But for Dimitri, it was certainly a sacrifice. The possession of three good-looking daughters was an asset to a noble like him. They were kept in seclusion in the women’s quarters upstairs and could be used to make marriages that would benefit the family. Though young Boris was acceptable by his birth, that was all; and so the dowry that Dimitri gave his youngest daughter Elena was very modest and caused Boris sadly to realize a simple truth. ‘The richer you are, the more people think they ought to give you,’ he sighed.

As for his feelings about Elena, Boris was both excited and uncertain. His father had arranged the betrothal long before, and it was only when he had come to Moscow before leaving for the Kazan campaign that he had met her.

He would never forget it. He had entered the big wooden house late one morning. They had offered him bread and salt and, in the proper manner, he had gone to the icons in the red corner, bowed three times and murmured, ‘Lord have mercy.’ It was as he crossed himself from right to left and turned that the girl and her father had entered the room.

Dimitri was short, fat and bald. He wore a dazzling blue and gold kaftan. His face was broad and narrow-eyed, revealing the existence of a Tatar princess in his family some generations before, of which he was very proud. His beard was full, and red, and reached luxuriantly down his swelling belly over which it was carefully brushed outward like a fan.

Elena was at his side. She was wearing a long embroidered dress of pinkish red. Her hair was golden and plaited in a single braid down her back. On her head was a modest diadem, and over her face a veil.

With a faint grunt of satisfaction, Dimitri whipped off the veil and Boris found himself staring at his future wife.

She was not like her father at all. Her eyes were blue and soft: Boris noticed that at once. They were set rather far apart and were, perhaps, somewhat almond in shape; but that was the only hint that she might be related to this short, cruel-looking man. Her nose was narrow, yet slightly and nervously flared above her broad, rather full mouth. She seemed pale and tense. The muscles in her neck were standing out as she looked up at him.
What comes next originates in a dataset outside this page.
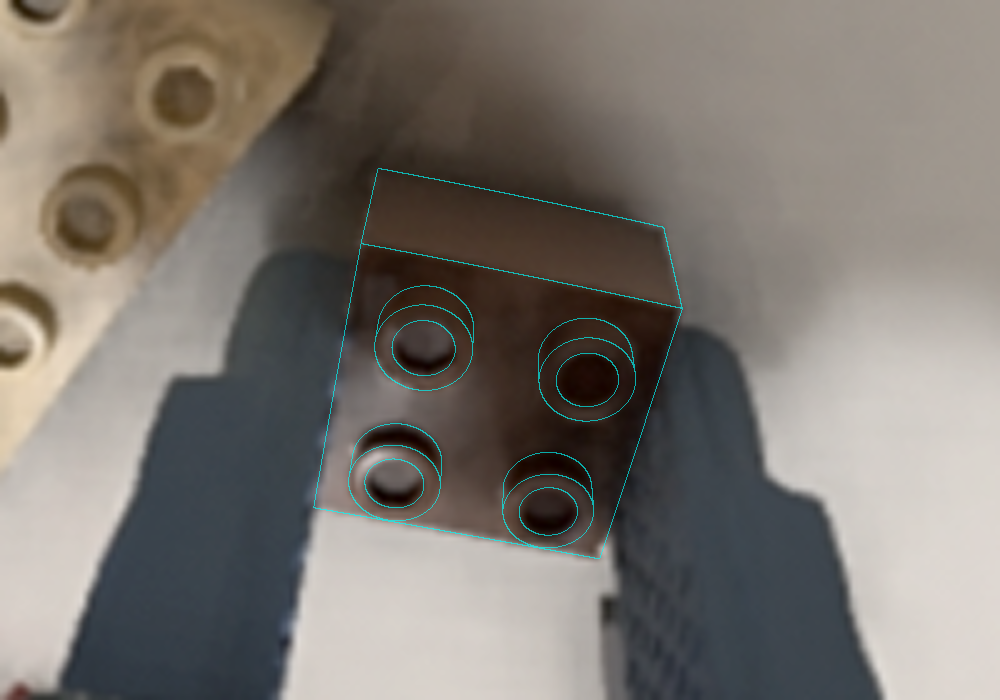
She is afraid I may not like her, he saw at once, and this made him feel tender and protective. She does not realize that she is beautiful, he also shrewdly observed. That, too, was good.
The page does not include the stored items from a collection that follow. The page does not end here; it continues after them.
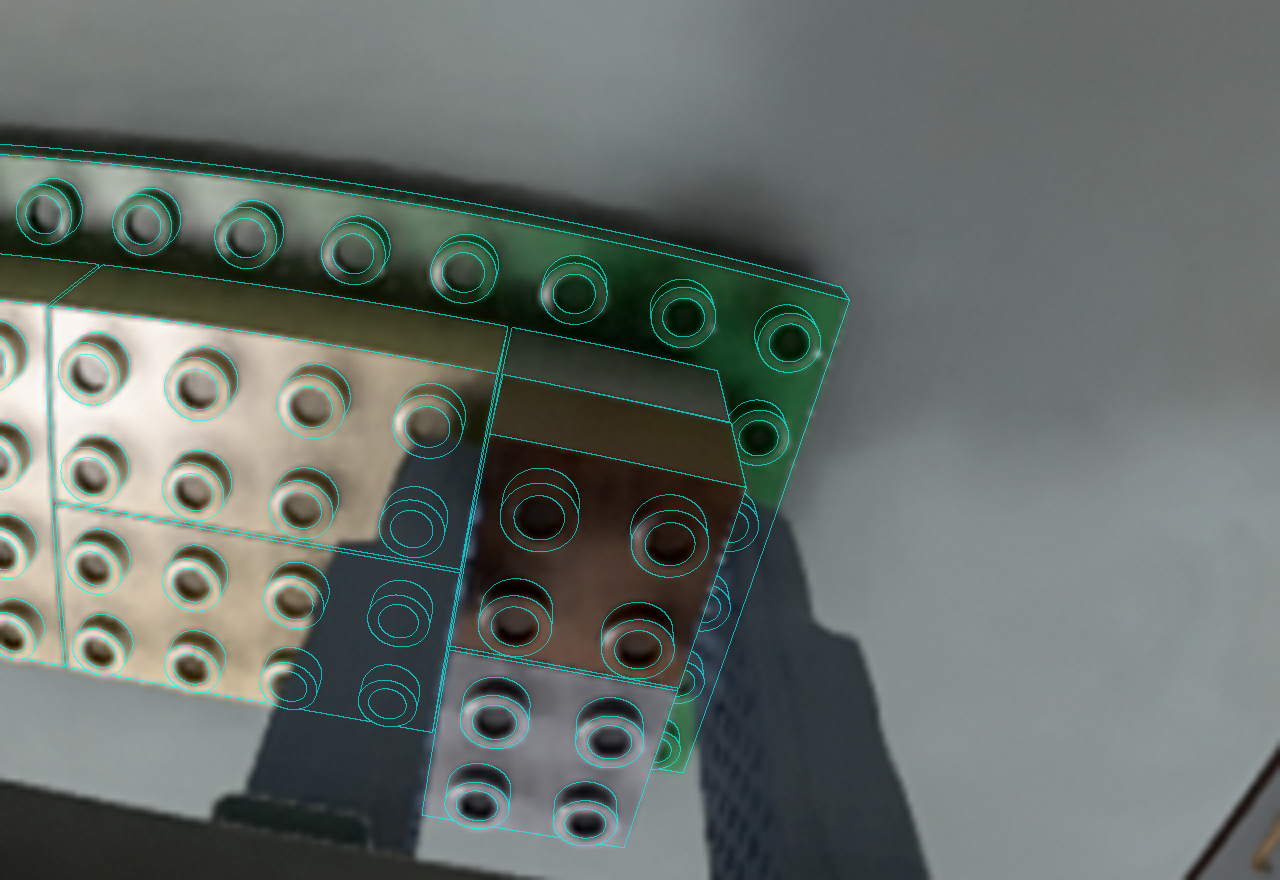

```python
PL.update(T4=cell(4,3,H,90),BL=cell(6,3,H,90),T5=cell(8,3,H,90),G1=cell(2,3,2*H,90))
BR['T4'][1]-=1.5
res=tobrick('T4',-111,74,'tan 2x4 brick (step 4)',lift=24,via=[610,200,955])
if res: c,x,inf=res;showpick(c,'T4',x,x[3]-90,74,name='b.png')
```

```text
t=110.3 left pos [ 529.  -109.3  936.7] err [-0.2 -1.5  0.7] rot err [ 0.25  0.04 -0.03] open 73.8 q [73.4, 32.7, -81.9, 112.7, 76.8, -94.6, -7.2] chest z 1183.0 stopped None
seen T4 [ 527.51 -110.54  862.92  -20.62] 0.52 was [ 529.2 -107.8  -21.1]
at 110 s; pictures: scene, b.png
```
And best of all, as he stared at her thoughtfully, he realized something else: he wanted her. He wanted her with the simple, definitive passion which says: She will be mine to order as I please, and I can make her beautiful.
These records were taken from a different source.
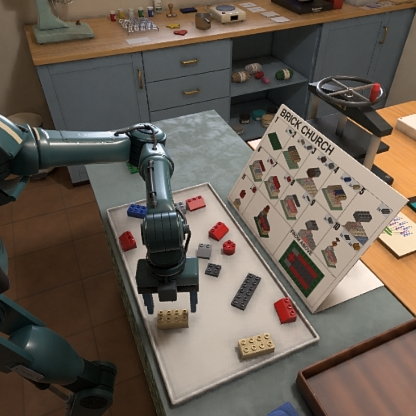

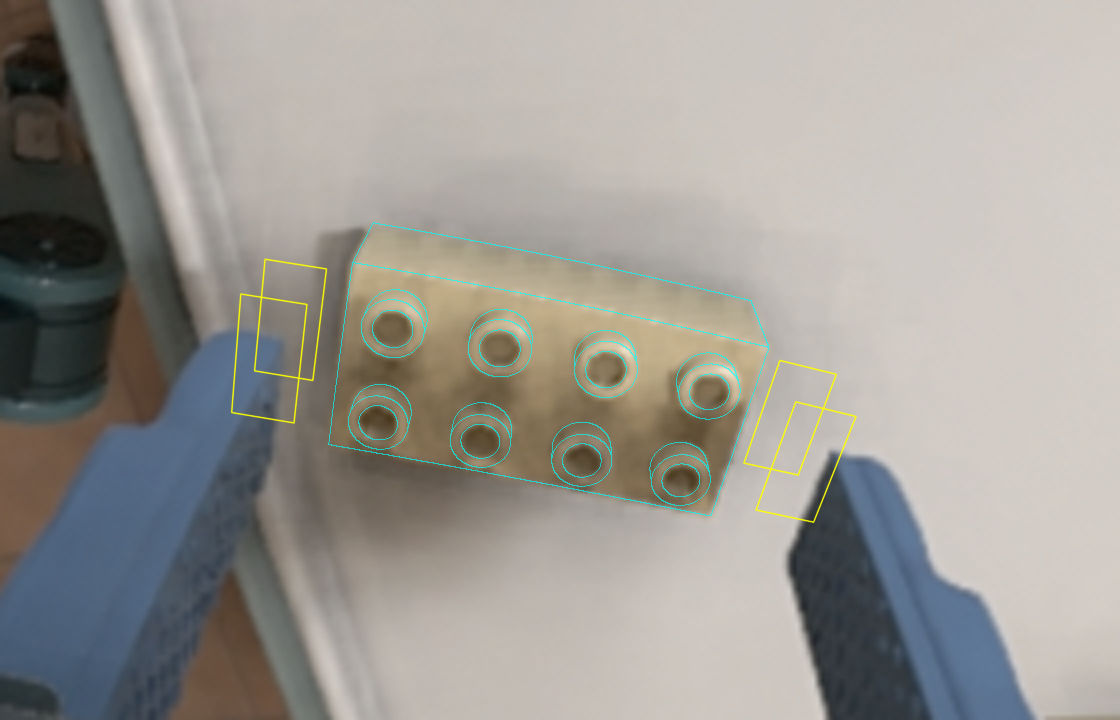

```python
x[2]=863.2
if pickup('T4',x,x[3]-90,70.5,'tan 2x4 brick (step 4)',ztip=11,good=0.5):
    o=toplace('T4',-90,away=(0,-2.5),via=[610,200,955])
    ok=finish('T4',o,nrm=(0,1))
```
‘I had a fine offer for her the other day,’ Dimitri told him frankly, ‘but I had kissed the cross on this with your father and there’s an end to it.’

Boris gazed at her. Yes, she was lovely. He started to smile.

And it was then that the little incident had taken place that caused him, on his wedding day, to be uncertain. It was nothing really. He told himself it meant nothing at all. Elena had looked down at the floor. Yet what was the expression that had flitted across her rather anxious face? Was it disappointment? Or could it conceivably have been disgust? He had looked carefully but been unable to see. Surely if she had utterly disliked him she would have said so to her father? He would not have held Dimitri to his oath in such a circumstance. Or was she remaining silent out of a sense of duty?

In the few meetings they had had since, he had tried to suggest to her that if she was unhappy in any way she should tell him, but she had modestly assured him that she was not.

All was well, he told himself, as the party came near Dimitri Ivanov’s house. All would be well.

And surely, he thought, as they stood together before the priests, surely this was meant to be.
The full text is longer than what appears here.